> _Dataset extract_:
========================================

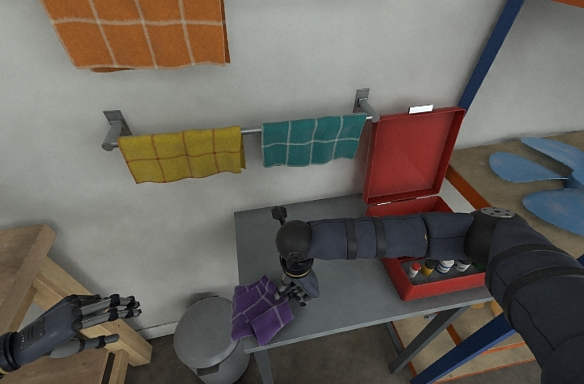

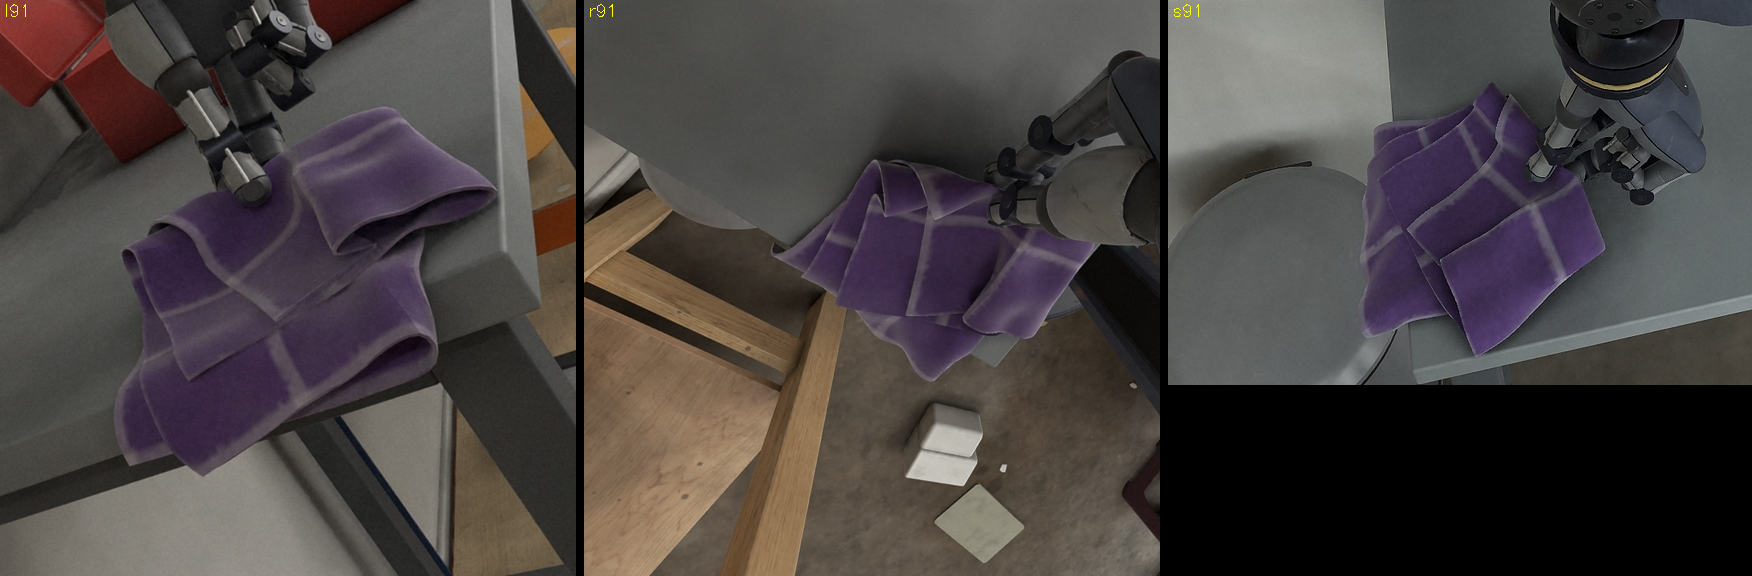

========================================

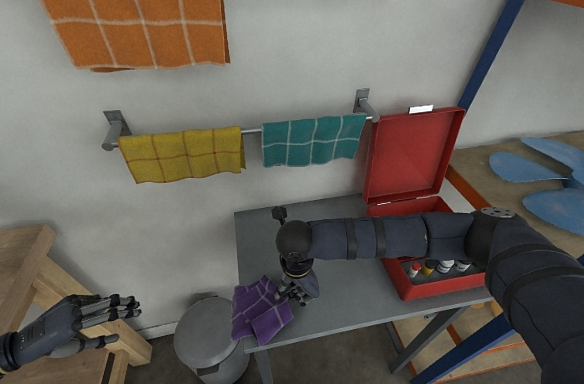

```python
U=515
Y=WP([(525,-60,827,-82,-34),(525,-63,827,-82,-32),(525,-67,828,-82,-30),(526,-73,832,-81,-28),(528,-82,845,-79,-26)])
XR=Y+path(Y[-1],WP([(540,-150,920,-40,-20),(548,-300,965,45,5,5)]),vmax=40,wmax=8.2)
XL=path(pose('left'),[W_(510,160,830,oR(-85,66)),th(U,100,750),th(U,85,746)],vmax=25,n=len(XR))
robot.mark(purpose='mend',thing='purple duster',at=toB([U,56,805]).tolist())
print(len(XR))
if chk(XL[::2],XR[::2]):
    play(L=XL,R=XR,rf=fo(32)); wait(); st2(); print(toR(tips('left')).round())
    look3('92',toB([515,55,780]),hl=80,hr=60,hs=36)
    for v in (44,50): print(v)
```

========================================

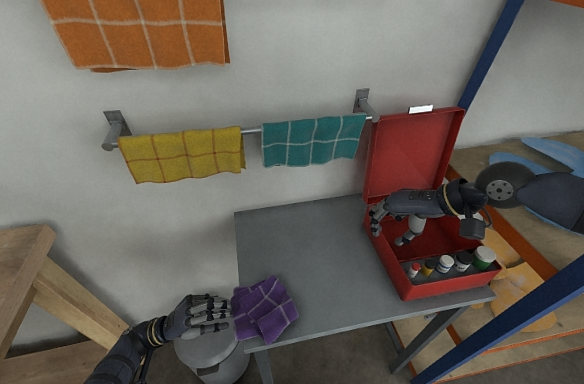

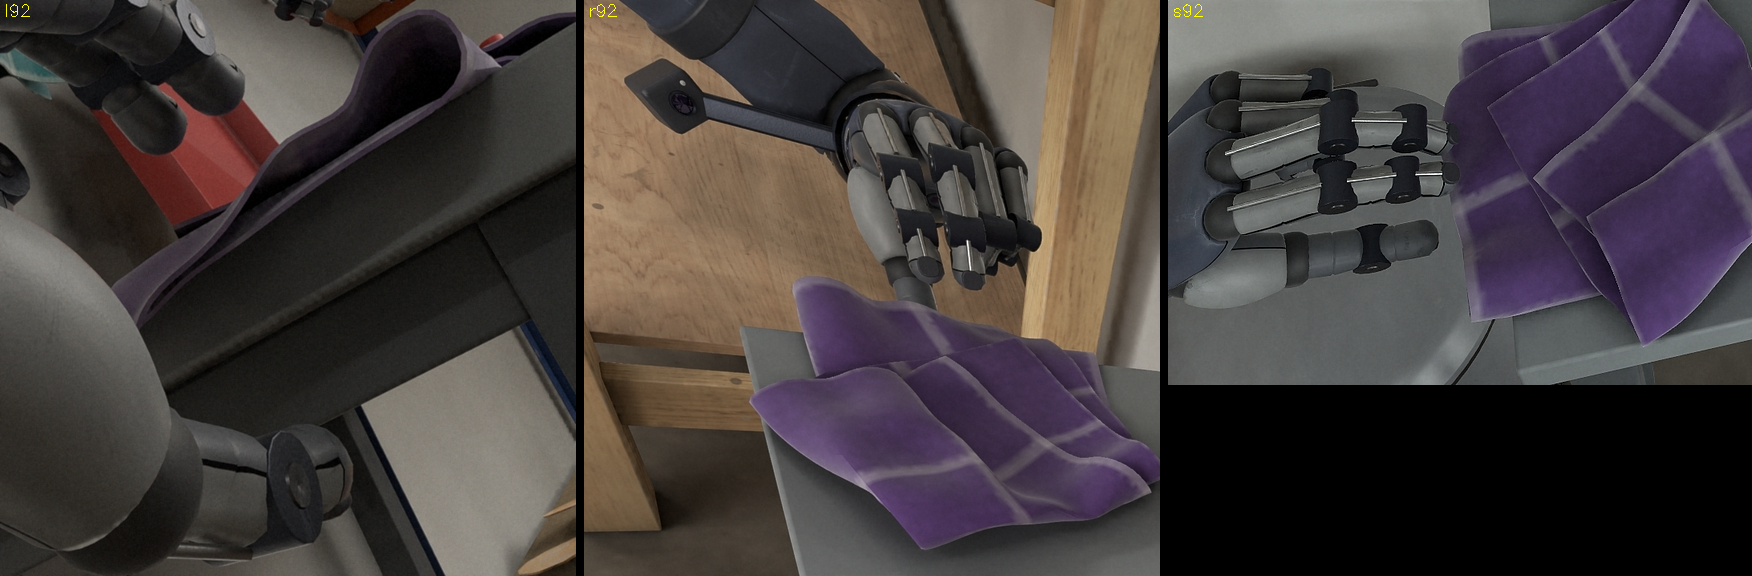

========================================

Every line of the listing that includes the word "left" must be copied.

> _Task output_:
XL=path(pose('left'),[W_(510,160,830,oR(-85,66)),th(U,100,750),th(U,85,746)],vmax=25,n=len(XR))
    play(L=XL,R=XR,rf=fo(32)); wait(); st2(); print(toR(tips('left')).round())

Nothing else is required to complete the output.